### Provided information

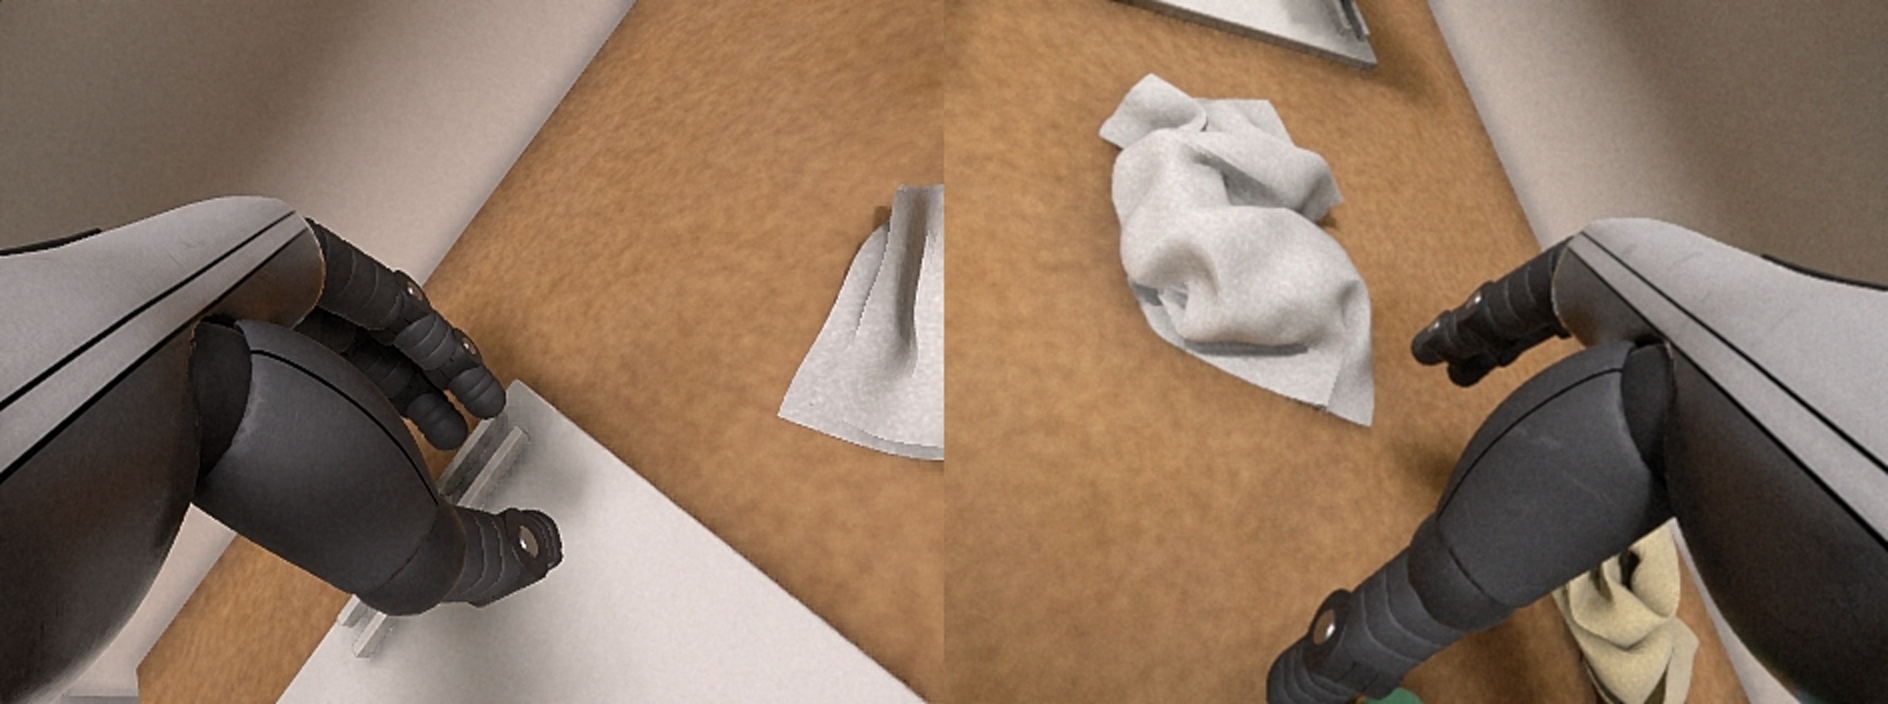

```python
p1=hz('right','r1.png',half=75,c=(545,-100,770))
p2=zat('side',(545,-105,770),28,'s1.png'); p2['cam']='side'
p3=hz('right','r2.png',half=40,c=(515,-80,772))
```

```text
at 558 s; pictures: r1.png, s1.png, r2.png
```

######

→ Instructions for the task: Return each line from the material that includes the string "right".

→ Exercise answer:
p1=hz('right','r1.png',half=75,c=(545,-100,770))
p3=hz('right','r2.png',half=40,c=(515,-80,772))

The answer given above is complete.